Таясь то овражками, то в тени кустарников, обежал он эту равнину, озаренную полной луною, и с подветренной стороны чутьем и ухом еще раз напряженно ослушал ночь, но опять не различил в ней никакого следа стаи.
Лишь тогда с осторожностью, перенятой им от отца, приблизился он к тому месту, где стаю на рассвете внезапно настигла смерть, упавшая сверху. Нет, все было тщетно — стая растворилась, исчезла, будто все они, мать и отец, братья и сестры, вдруг научились, как люди, подниматься и улетать с земли. Слабый, но характерный, какой ни с чем не спутать, дух машины людей, которая нынче осмелилась нарушить здешний обычай, все еще присутствовал вокруг и долго мешал ему подойти ближе к тому месту, где на рассвете упали первыми отец, брат и сестра.
Вдруг в высоком ночном небе снова послышался, как и утром, далекий, едва различимый рокот машины, который для него тотчас же нерасторжимо соединился с только что учуянными им близкими запахами. Он приник к земле, прижав уши, точно изготавливаясь к защите, встречному нападению и прыжку, а шерсть у него на загривке поднялась от бессильной ярости. Но эта ночная машина людей далеко и на вышине облетела равнину стороной. Однако, хотя рокот ее постепенно стих, он все продолжал чувствовать едкий и опасный запах, досягаемо близкий и упорно мешавший ему продвинуться дальше. Наконец он сообразил, что это, наверное, пахнет сейчас не самой машиной людей, что сейчас он различает лишь запах, оставленный ею здесь на рассвете, и тогда с осторожностью приблизился к тому месту, где смертоносный этот запах рождался в ночи.
На снегу он обнаружил два темных вонючих пятна, словно машина была тоже подшиблена и потому пролила из себя немного своей черной и жирной, отравленной железом, крови.

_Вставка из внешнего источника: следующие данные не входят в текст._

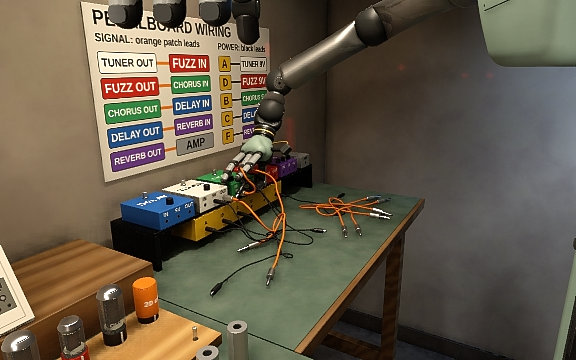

Лязгая в бешенстве зубами от собственного бессилия, — будто он смог бы тотчас отомстить за боль и унижение, если б перед ним вдруг оказался снова этот железный и смертельный утренний враг, — он, сделав несколько стремительных прыжков вокруг, обежал эти пятна и затем загреб их. Но никак не смог заглушить полностью их дух, сопровождаемая каким сверху на стаю упала давеча смерть, поняв лишь одно, что отныне ему необходимо решительно сторониться машин людей, как и самого человека, и, может быть, даже еще решительнее, чем самого-то человека.
Он снова обежал всю эту равнину, в которой утром исчезла стая.

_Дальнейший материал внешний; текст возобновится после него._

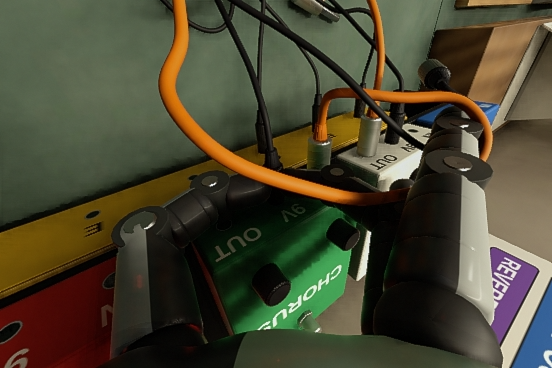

Но не обнаружил ни одного уходящего из круга следа, кроме своего собственного, тянувшего с равнины в спасительный овраг, и утреннего следа всей стаи, пришедшей сюда после охоты и пира.
И, замкнувши этот свой одинокий круг у следа навсегда исчезнувшей стаи, он одиноко завыл, словно прощаясь. Прислушавшись, уловил, однако, в ответ лишь шорохи ночной поземки да шуршанье еще не заметенных напрочь трав, и тогда он устремился окончательно прочь от этого окаянного места, зная наперед, что отныне он уже всегда будет сторониться не только самих людей и всех их железных машин, но и таких же голых и словно бы беспредельных равнин, где он родился и охотился в стае до нынешнего несчастного утра и где раньше всегда жили его предки.

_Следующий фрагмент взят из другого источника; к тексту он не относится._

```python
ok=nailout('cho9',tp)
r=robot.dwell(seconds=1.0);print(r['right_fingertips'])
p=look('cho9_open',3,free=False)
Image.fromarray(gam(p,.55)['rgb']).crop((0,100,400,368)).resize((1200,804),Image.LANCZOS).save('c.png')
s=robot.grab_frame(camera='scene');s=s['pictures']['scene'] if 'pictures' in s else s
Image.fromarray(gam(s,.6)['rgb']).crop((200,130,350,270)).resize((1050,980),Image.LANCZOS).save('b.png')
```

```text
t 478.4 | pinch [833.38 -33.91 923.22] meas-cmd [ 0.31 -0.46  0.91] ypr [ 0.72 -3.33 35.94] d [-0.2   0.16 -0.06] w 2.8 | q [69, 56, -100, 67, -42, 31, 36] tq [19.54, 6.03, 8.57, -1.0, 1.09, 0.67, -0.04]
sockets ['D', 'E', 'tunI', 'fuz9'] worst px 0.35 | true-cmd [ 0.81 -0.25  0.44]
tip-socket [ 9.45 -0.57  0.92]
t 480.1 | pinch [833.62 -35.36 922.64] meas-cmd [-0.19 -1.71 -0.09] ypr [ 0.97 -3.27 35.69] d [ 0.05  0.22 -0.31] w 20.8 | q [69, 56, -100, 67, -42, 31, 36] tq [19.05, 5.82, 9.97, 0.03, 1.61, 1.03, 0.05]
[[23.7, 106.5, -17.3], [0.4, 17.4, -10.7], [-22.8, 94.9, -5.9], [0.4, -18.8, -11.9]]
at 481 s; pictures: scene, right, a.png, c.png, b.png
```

В ночи, по-прежнему таясь ложбинами и кустарниками, он достиг первого перелеска. Столь же сторожко затем — другого. Иногда он останавливался и выл, призывая кого-либо из своих собратьев откликнуться, но ночь безмолвствовала…
И он шел дальше.
Все дальше и дальше на север, откуда ветер доносил до него дыхание беспредельных лесов, в каких он уж точно станет неразличим сверху и потому, как ему представлялось, недосягаем для людей вместе с их машинами, в которых течет черная и вонючая, что отрава, кровь.
Упрямо шел он на север и вторую ночь.
И третью.
Совсем не подозревая, что задолго до того, как достигнет желанных лесов, дыхание которых долетало до него вместе с ветрами, он стал отныне лесным волком. Но одно он знал определенно и твердо — теперь он одинокий волк, которому не так-то легко будет прокормиться.
Возможно, он прошел бы на север и еще дальше от этих мест, где наткнулся на небольшой леспромхозовский поселок.
Голод и мечта встретить наконец собратьев неодолимо влекли его все дальше и дальше в тайгу и, как знать, довели бы, быть может, и до самой тундры, но здесь, возле этого поселочка, в какой он наметил просто завернуть на ночь, чтоб, если повезет, прирезать какую-нибудь лопоухую, зазевавшуюся опрометчиво собачонку и подкрепиться перед новой дорогой, ему нежданно-негаданно повезло по-настоящему.